Die reinigende Wirkung ist schon nach der ersten Anwendung bemerkbar: Wenn man das Öl im Mund minutenlang „herumsprudelt“, gelangt es an Stellen, die für die Zahnbürste unerreichbar sind. Zahnspalten und enge Zwischenräume werden spürbar gereinigt, das Öl gelangt in die hinterste Ecke. 

 

Die erforderten acht bis zwölf Minuten sind zu Beginn eine kleine Überwindung, es gibt aber einen kleinen Trick: Man muss morgens nicht „wangenwölbend“ vor dem Spiegel stehen und ungeduldig auf die Uhr starren. Während des Ölziehens kann man das Bett machen, die Wohnung aufräumen oder seinen Instagram-Feed durchschauen.
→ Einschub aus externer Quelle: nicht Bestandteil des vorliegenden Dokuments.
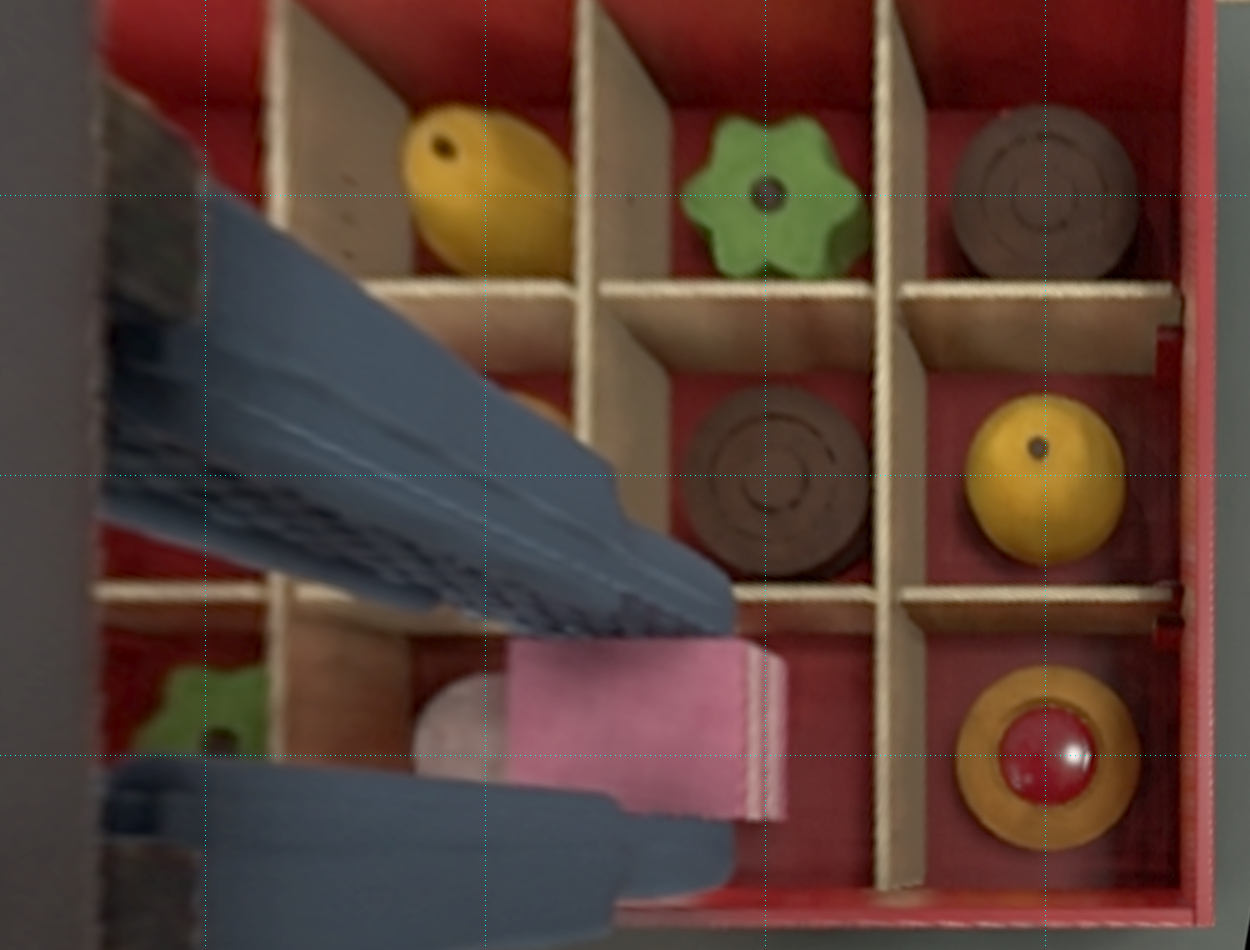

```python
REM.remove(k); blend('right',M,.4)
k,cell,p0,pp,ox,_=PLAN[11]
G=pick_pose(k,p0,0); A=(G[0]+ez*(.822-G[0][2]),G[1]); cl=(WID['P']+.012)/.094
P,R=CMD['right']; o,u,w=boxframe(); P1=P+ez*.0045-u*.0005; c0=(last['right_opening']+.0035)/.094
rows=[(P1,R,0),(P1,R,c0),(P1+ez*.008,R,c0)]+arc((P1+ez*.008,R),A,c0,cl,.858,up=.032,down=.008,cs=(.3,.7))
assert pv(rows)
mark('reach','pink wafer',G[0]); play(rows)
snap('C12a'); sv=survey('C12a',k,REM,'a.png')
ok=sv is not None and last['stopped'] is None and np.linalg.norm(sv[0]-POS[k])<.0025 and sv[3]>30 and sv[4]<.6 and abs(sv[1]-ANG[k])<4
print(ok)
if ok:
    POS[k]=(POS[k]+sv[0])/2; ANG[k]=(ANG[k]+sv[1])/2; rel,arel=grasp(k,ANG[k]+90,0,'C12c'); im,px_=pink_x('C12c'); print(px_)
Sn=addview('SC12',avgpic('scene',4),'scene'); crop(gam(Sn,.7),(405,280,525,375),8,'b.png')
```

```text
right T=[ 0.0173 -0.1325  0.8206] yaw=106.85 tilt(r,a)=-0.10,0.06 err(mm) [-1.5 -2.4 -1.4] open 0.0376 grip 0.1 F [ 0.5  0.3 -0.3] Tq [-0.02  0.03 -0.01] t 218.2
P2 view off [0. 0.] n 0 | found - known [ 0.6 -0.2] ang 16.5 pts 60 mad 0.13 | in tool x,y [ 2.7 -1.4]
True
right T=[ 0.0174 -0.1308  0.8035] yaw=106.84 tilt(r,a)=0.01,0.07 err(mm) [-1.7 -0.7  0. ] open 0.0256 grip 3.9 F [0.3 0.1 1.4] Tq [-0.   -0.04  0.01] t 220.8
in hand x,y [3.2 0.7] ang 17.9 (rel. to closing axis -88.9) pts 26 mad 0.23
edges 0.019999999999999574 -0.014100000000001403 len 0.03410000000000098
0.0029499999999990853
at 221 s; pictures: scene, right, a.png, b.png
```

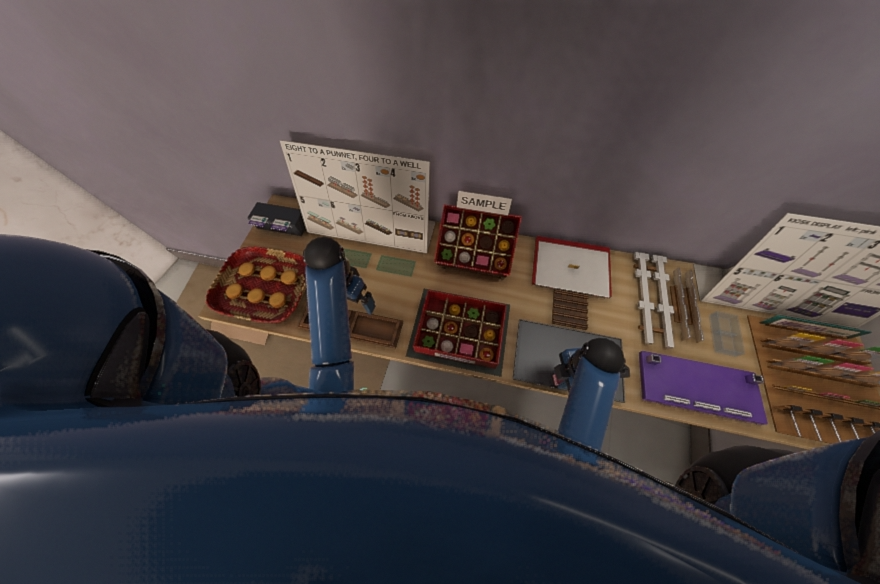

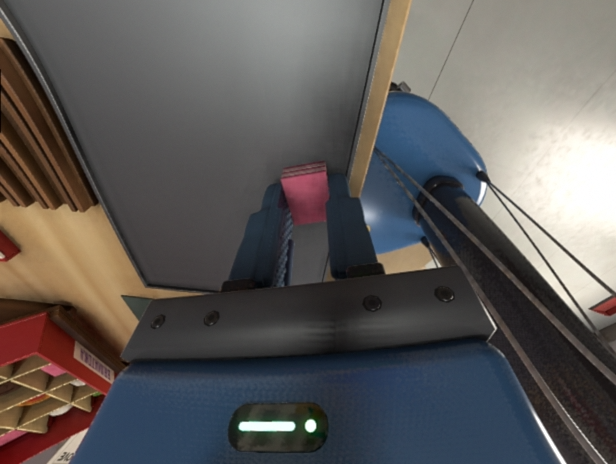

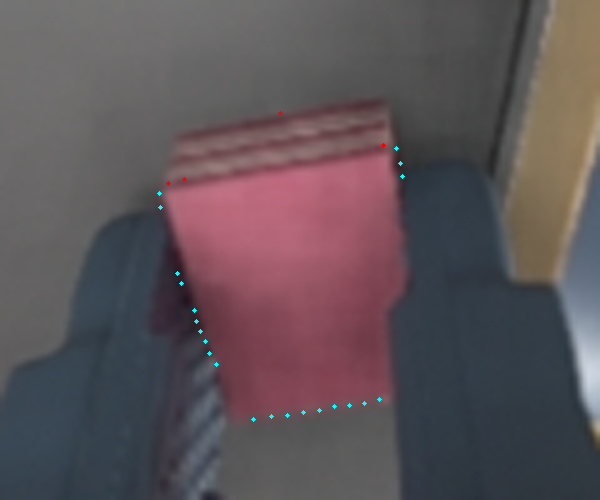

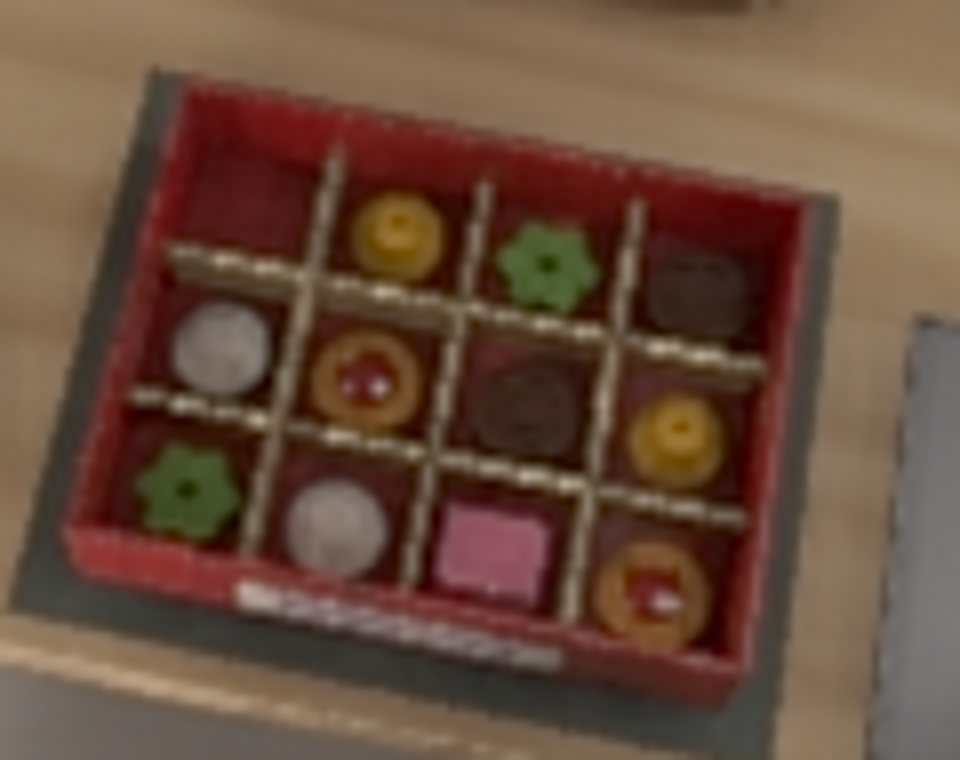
Achtung: Dabei das Öl nicht herunterschlucken - nicht weil das Produkt giftig ist, sondern weil jene Bakterien und Giftstoffe darin enthalten sind, die der Körper loswerden wollte.

 

I24 Mundziehöl - Detoxifying von Oliveda, gesehen auf oliveda.de 

 

Zur Transparenz für euch: Das Produkt wurde MindfulMag kostenlos zum Testen zur Verfügung gestellt, aber ihr könnt euch sicher sein, dass dies unsere unabhängige, persönliche Meinung ist.

 

Fazit nach drei Wochen: Die Zähne sind einen Tick weißer geworden, trotz einer neu entdeckten Passion für Rotwein. Das Hautbild hat sich auch während der Periode nicht verschlechtert. Der wichtigste Punkt: Wenn man in Stresssituationen zu Hautunreinheiten oder kleinen Entzündungen im Mundbereich neigt, wirkt das Mundziehöl effektiv dagegen an. Auch bei dem sonst so gefürchteten Stressfaktor „Flugzeug“ kam es zu keinerlei Entzündungen. Zudem ist es angenehm, ein kleines Ritual zu haben, bei dem sich ein minziges Gefühl im Mund ausbreitet. Es fühlt sich an wie eine kleine Wellness-Behandlung am Morgen.